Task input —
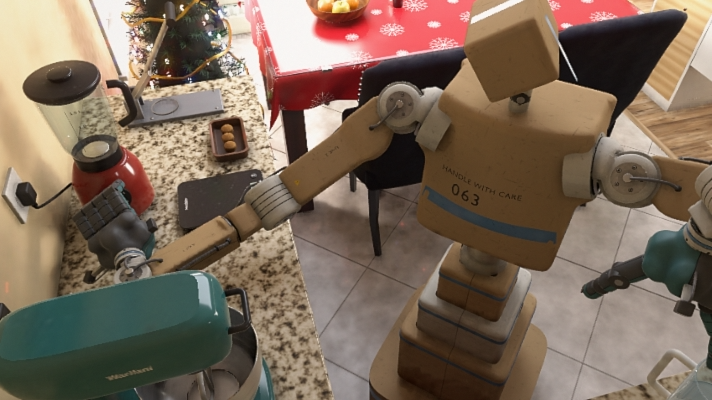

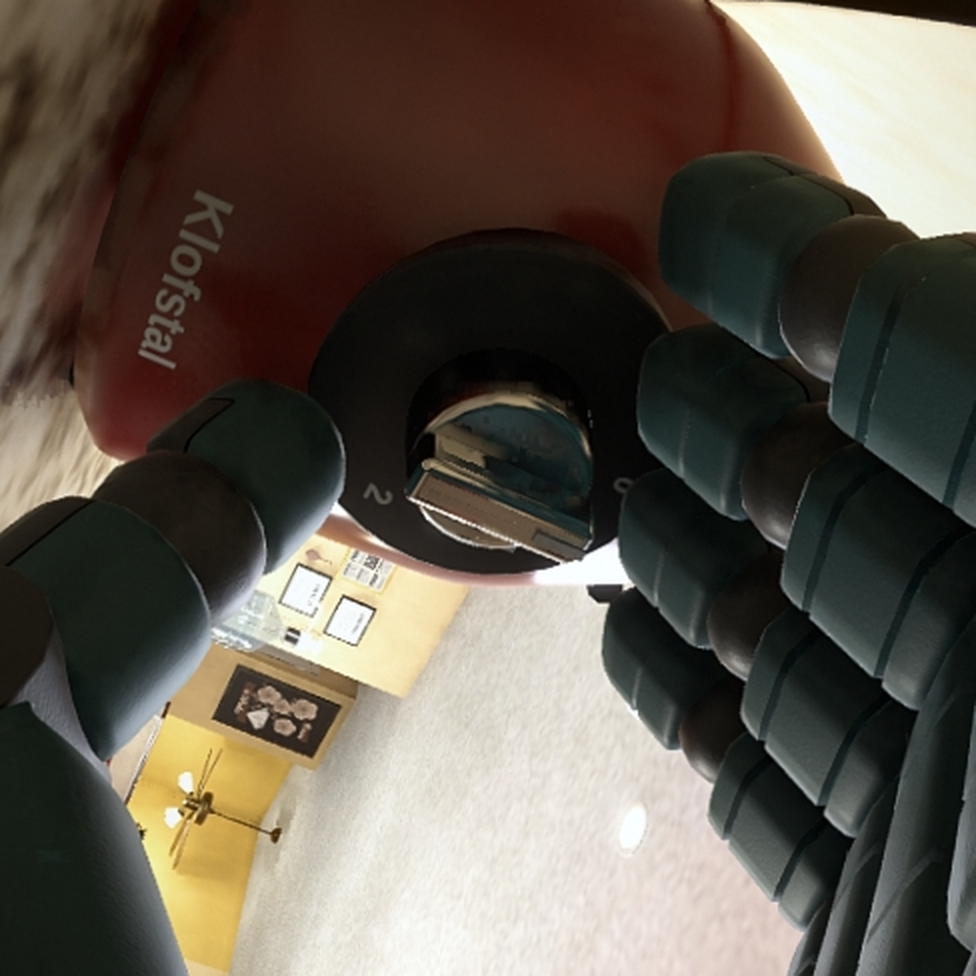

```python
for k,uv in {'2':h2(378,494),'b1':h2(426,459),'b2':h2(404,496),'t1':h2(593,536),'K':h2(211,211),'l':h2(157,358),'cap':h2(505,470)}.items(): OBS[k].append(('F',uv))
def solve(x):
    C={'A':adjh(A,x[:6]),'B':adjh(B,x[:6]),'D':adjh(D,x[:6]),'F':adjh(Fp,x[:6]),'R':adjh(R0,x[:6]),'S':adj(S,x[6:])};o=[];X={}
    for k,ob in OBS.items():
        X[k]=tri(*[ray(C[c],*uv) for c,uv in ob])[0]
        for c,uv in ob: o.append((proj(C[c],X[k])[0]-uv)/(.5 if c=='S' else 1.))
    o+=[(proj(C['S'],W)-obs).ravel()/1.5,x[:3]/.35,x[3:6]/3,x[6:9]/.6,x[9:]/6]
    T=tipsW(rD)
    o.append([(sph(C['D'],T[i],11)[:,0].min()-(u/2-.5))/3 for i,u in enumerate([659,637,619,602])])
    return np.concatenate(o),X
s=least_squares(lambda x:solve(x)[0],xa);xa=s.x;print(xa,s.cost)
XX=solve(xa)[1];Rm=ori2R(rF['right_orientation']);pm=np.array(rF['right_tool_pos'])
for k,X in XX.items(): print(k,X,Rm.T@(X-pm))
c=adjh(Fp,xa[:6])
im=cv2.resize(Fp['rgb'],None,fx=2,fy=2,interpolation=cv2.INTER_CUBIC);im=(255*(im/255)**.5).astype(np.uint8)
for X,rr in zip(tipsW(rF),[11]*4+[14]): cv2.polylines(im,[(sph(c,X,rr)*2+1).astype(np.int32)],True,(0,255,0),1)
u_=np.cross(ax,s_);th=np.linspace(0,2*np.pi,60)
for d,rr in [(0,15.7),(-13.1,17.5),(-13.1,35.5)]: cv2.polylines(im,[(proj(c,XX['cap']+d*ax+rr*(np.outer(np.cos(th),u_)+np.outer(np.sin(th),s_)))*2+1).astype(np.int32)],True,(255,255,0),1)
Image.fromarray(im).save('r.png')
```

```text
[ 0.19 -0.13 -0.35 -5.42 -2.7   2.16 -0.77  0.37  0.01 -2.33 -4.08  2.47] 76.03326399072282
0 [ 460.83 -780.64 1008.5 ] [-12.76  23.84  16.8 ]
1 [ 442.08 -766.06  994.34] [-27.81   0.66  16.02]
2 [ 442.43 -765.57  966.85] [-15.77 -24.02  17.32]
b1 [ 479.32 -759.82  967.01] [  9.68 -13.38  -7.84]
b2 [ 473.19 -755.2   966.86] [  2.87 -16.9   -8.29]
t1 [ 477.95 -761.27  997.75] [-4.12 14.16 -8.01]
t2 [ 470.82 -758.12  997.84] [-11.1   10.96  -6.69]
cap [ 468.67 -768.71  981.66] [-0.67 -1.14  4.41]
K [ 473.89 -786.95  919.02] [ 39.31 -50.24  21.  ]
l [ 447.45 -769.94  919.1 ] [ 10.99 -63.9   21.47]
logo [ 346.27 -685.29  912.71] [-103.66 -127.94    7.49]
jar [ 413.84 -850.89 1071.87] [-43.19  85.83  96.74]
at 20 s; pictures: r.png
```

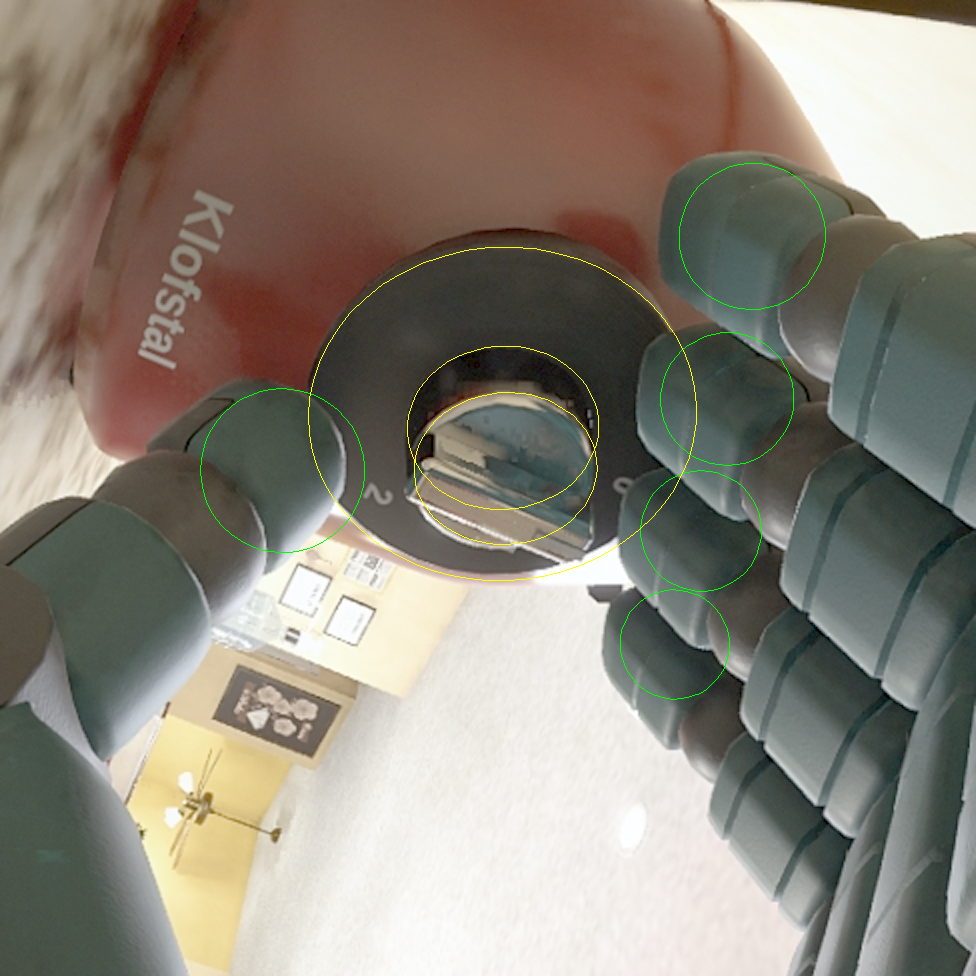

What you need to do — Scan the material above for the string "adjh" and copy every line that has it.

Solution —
    C={'A':adjh(A,x[:6]),'B':adjh(B,x[:6]),'D':adjh(D,x[:6]),'F':adjh(Fp,x[:6]),'R':adjh(R0,x[:6]),'S':adj(S,x[6:])};o=[];X={}
c=adjh(Fp,xa[:6])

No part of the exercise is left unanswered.